The most common types of Canadian income subject to
Part XIII tax are:
- dividends;
- rental and royalty payments;
- pension payments;
- Old Age Security pension;
- Canada Pension Plan and
Quebec Pension Plan benefits;
- retiring allowances;
- registered retirement savings
plan payments;
- registered retirement income
fund payments;
- annuity payments;
- management fees.
Note
The interest that you receive or that is credited to you is exempt
from Canadian withholding tax if the payer is unrelated (arm’s
length) to you. For more information, see our
Non-resident tax calculator
or contact the
International Tax Services Office.
If you receive Canadian income
that is subject to Part XIII tax:
- Canadian payers, including
financial institutions, must deduct Part XIII tax when the
income is paid or credited to you.
- The Part XIII tax deducted is
your final tax obligation to Canada on this income (if the
correct amount is deducted).
- Part XIII tax is not
refundable. Therefore, do not file a tax return to report the
income, except in two situations when you can
elect to file
a Canadian tax return.
- The usual Part XIII tax rate
is 25% (unless a
tax treaty
between Canada and your home country reduces the rate).
If you think an incorrect
amount of Part XIII tax was deducted from your income,
contact the
International Tax Services Office.
For more information, see
IC77-16, Non-Resident Income Tax.
Part I
tax
The payer usually deducts Part I
tax from the
types of income
listed below. However, if you carry on a business in Canada, or sell
or dispose of taxable Canadian property, you may have to pay an
amount on account of tax.
Even
if the payer deducts tax from your income or you pay an amount of
tax during the year, you may have to file a
Canadian income tax return to calculate your final tax obligation to
Canada on:
- income from employment in
Canada or from a business carried on in Canada;
- employment income from a
Canadian resident for your employment in another country if,
under the terms of a
tax treaty
between Canada and your country of residence, the income is
exempt from tax in your country of residence;
- certain income from
employment outside Canada, if you were a resident of Canada when
the duties were performed;
- taxable part of Canadian
scholarships, fellowships, bursaries, and research grants;
- taxable capital gains arising
from the
disposition of taxable Canadian property;
- income from
providing services in Canada
other than in the course of regular and continuous employment.
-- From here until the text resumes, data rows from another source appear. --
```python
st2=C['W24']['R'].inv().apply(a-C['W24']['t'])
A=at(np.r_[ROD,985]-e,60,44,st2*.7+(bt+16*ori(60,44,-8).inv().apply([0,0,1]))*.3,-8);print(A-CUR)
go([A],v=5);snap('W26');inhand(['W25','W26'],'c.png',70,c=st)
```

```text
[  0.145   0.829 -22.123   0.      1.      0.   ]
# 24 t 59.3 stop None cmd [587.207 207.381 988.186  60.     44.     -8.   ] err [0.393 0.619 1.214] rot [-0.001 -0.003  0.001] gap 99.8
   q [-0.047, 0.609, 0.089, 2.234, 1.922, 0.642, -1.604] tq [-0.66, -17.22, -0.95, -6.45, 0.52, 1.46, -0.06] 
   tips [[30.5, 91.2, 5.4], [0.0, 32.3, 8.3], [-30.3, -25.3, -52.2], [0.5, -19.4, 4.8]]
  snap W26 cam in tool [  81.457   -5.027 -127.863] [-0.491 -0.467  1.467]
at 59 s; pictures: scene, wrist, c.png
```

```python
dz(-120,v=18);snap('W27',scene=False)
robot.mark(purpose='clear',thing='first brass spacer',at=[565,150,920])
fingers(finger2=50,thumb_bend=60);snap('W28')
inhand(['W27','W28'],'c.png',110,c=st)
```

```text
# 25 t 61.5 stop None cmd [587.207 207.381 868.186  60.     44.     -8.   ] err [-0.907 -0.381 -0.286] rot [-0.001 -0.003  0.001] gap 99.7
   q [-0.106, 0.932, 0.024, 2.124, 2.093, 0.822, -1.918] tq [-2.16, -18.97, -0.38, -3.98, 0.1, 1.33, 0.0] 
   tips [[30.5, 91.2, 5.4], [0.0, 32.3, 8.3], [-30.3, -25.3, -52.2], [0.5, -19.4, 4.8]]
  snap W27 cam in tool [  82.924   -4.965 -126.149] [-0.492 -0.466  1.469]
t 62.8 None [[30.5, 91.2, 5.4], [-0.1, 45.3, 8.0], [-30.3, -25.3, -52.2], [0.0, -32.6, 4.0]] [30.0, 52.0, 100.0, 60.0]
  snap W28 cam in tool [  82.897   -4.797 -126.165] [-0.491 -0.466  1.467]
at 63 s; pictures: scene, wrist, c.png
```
Disposing of taxable Canadian property
For the procedures you must follow
if you sell, transfer, or plan to sell or transfer taxable Canadian
property (such as real estate, business property, or unlisted shares
of a Canadian corporation), see
Disposing of or acquiring certain Canadian
property, or
IC72-17, Procedures Concerning the Disposition
of Taxable Canadian Property by Non-Residents of Canada-Section 116.
Electing to file
There are two situations in which
you can elect to file a Canadian income tax return
for income from which Part XIII tax was deducted:
- when you receive Canadian
rental income or timber royalties;
- when you receive certain
Canadian pension income.
If you elect to file a Canadian
income tax return, you may be able to claim a refund
for part or all of the Part XIII tax deducted.